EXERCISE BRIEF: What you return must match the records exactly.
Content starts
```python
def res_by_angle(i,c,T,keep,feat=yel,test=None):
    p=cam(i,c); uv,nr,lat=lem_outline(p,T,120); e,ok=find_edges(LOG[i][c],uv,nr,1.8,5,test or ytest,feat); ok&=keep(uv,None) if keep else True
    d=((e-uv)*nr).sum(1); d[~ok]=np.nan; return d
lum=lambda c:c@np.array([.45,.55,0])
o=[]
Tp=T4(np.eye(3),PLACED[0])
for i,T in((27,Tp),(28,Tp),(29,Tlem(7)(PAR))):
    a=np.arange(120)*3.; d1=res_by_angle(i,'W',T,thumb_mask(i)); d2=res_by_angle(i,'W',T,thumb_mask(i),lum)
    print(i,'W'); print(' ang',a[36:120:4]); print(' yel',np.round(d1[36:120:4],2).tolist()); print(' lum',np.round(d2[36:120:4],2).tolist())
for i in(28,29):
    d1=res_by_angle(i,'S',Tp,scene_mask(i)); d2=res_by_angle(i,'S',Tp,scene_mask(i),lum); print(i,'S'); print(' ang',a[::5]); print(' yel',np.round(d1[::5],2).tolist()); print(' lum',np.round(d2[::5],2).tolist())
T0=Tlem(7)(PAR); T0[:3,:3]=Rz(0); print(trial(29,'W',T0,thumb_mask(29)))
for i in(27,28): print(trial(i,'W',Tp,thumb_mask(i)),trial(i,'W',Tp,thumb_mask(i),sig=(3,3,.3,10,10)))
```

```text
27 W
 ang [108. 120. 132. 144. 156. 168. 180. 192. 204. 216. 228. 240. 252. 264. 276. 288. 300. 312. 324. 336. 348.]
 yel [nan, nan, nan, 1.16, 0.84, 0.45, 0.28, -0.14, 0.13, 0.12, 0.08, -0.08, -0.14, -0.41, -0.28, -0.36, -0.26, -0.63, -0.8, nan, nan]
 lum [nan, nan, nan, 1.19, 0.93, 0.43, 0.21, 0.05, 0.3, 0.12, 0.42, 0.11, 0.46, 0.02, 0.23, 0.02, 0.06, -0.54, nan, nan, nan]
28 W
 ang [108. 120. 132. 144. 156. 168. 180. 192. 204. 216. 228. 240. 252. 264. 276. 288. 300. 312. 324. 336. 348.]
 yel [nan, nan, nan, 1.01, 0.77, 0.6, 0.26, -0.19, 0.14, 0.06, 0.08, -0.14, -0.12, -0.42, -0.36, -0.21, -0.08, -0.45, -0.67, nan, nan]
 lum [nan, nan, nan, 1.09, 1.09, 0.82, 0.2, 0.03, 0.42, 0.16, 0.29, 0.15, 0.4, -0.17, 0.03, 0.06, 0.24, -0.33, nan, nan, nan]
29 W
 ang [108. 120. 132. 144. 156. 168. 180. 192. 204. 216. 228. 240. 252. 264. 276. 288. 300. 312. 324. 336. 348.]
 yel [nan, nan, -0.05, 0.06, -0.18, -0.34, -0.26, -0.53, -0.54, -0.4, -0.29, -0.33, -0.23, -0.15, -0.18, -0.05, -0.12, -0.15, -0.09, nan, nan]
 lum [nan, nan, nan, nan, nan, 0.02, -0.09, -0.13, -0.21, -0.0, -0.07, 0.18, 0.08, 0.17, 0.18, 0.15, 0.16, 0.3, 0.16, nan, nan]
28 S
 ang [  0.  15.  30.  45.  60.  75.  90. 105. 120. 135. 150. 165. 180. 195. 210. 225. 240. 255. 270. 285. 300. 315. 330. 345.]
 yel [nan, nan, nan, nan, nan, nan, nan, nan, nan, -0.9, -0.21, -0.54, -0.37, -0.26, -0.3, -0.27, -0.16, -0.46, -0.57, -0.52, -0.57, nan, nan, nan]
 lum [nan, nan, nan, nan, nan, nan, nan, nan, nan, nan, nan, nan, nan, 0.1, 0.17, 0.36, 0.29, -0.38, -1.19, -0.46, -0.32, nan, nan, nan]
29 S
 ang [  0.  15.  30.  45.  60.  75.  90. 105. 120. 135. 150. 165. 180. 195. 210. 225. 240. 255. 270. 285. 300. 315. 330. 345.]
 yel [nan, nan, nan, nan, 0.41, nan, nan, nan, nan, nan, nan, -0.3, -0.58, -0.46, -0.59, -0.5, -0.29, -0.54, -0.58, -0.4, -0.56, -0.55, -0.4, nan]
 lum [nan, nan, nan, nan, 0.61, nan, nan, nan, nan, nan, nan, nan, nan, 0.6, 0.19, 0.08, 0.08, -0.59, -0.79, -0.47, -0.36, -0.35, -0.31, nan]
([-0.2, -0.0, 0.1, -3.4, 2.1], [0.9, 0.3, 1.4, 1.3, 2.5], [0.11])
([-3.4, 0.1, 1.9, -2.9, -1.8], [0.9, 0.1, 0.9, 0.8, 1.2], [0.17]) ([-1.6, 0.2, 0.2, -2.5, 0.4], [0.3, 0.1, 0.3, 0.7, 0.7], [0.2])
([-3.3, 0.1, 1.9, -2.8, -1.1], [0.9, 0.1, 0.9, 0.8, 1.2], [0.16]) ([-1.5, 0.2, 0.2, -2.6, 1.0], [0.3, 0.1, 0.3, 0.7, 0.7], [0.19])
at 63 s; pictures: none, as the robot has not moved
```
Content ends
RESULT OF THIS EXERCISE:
```python
def res_by_angle(i,c,T,keep,feat=yel,test=None):
    p=cam(i,c); uv,nr,lat=lem_outline(p,T,120); e,ok=find_edges(LOG[i][c],uv,nr,1.8,5,test or ytest,feat); ok&=keep(uv,None) if keep else True
    d=((e-uv)*nr).sum(1); d[~ok]=np.nan; return d
lum=lambda c:c@np.array([.45,.55,0])
o=[]
Tp=T4(np.eye(3),PLACED[0])
for i,T in((27,Tp),(28,Tp),(29,Tlem(7)(PAR))):
    a=np.arange(120)*3.; d1=res_by_angle(i,'W',T,thumb_mask(i)); d2=res_by_angle(i,'W',T,thumb_mask(i),lum)
    print(i,'W'); print(' ang',a[36:120:4]); print(' yel',np.round(d1[36:120:4],2).tolist()); print(' lum',np.round(d2[36:120:4],2).tolist())
for i in(28,29):
    d1=res_by_angle(i,'S',Tp,scene_mask(i)); d2=res_by_angle(i,'S',Tp,scene_mask(i),lum); print(i,'S'); print(' ang',a[::5]); print(' yel',np.round(d1[::5],2).tolist()); print(' lum',np.round(d2[::5],2).tolist())
T0=Tlem(7)(PAR); T0[:3,:3]=Rz(0); print(trial(29,'W',T0,thumb_mask(29)))
for i in(27,28): print(trial(i,'W',Tp,thumb_mask(i)),trial(i,'W',Tp,thumb_mask(i),sig=(3,3,.3,10,10)))
```

```text
27 W
 ang [108. 120. 132. 144. 156. 168. 180. 192. 204. 216. 228. 240. 252. 264. 276. 288. 300. 312. 324. 336. 348.]
 yel [nan, nan, nan, 1.16, 0.84, 0.45, 0.28, -0.14, 0.13, 0.12, 0.08, -0.08, -0.14, -0.41, -0.28, -0.36, -0.26, -0.63, -0.8, nan, nan]
 lum [nan, nan, nan, 1.19, 0.93, 0.43, 0.21, 0.05, 0.3, 0.12, 0.42, 0.11, 0.46, 0.02, 0.23, 0.02, 0.06, -0.54, nan, nan, nan]
28 W
 ang [108. 120. 132. 144. 156. 168. 180. 192. 204. 216. 228. 240. 252. 264. 276. 288. 300. 312. 324. 336. 348.]
 yel [nan, nan, nan, 1.01, 0.77, 0.6, 0.26, -0.19, 0.14, 0.06, 0.08, -0.14, -0.12, -0.42, -0.36, -0.21, -0.08, -0.45, -0.67, nan, nan]
 lum [nan, nan, nan, 1.09, 1.09, 0.82, 0.2, 0.03, 0.42, 0.16, 0.29, 0.15, 0.4, -0.17, 0.03, 0.06, 0.24, -0.33, nan, nan, nan]
29 W
 ang [108. 120. 132. 144. 156. 168. 180. 192. 204. 216. 228. 240. 252. 264. 276. 288. 300. 312. 324. 336. 348.]
 yel [nan, nan, -0.05, 0.06, -0.18, -0.34, -0.26, -0.53, -0.54, -0.4, -0.29, -0.33, -0.23, -0.15, -0.18, -0.05, -0.12, -0.15, -0.09, nan, nan]
 lum [nan, nan, nan, nan, nan, 0.02, -0.09, -0.13, -0.21, -0.0, -0.07, 0.18, 0.08, 0.17, 0.18, 0.15, 0.16, 0.3, 0.16, nan, nan]
28 S
 ang [  0.  15.  30.  45.  60.  75.  90. 105. 120. 135. 150. 165. 180. 195. 210. 225. 240. 255. 270. 285. 300. 315. 330. 345.]
 yel [nan, nan, nan, nan, nan, nan, nan, nan, nan, -0.9, -0.21, -0.54, -0.37, -0.26, -0.3, -0.27, -0.16, -0.46, -0.57, -0.52, -0.57, nan, nan, nan]
 lum [nan, nan, nan, nan, nan, nan, nan, nan, nan, nan, nan, nan, nan, 0.1, 0.17, 0.36, 0.29, -0.38, -1.19, -0.46, -0.32, nan, nan, nan]
29 S
 ang [  0.  15.  30.  45.  60.  75.  90. 105. 120. 135. 150. 165. 180. 195. 210. 225. 240. 255. 270. 285. 300. 315. 330. 345.]
 yel [nan, nan, nan, nan, 0.41, nan, nan, nan, nan, nan, nan, -0.3, -0.58, -0.46, -0.59, -0.5, -0.29, -0.54, -0.58, -0.4, -0.56, -0.55, -0.4, nan]
 lum [nan, nan, nan, nan, 0.61, nan, nan, nan, nan, nan, nan, nan, nan, 0.6, 0.19, 0.08, 0.08, -0.59, -0.79, -0.47, -0.36, -0.35, -0.31, nan]
([-0.2, -0.0, 0.1, -3.4, 2.1], [0.9, 0.3, 1.4, 1.3, 2.5], [0.11])
([-3.4, 0.1, 1.9, -2.9, -1.8], [0.9, 0.1, 0.9, 0.8, 1.2], [0.17]) ([-1.6, 0.2, 0.2, -2.5, 0.4], [0.3, 0.1, 0.3, 0.7, 0.7], [0.2])
([-3.3, 0.1, 1.9, -2.8, -1.1], [0.9, 0.1, 0.9, 0.8, 1.2], [0.16]) ([-1.5, 0.2, 0.2, -2.6, 1.0], [0.3, 0.1, 0.3, 0.7, 0.7], [0.19])
at 63 s; pictures: none, as the robot has not moved
```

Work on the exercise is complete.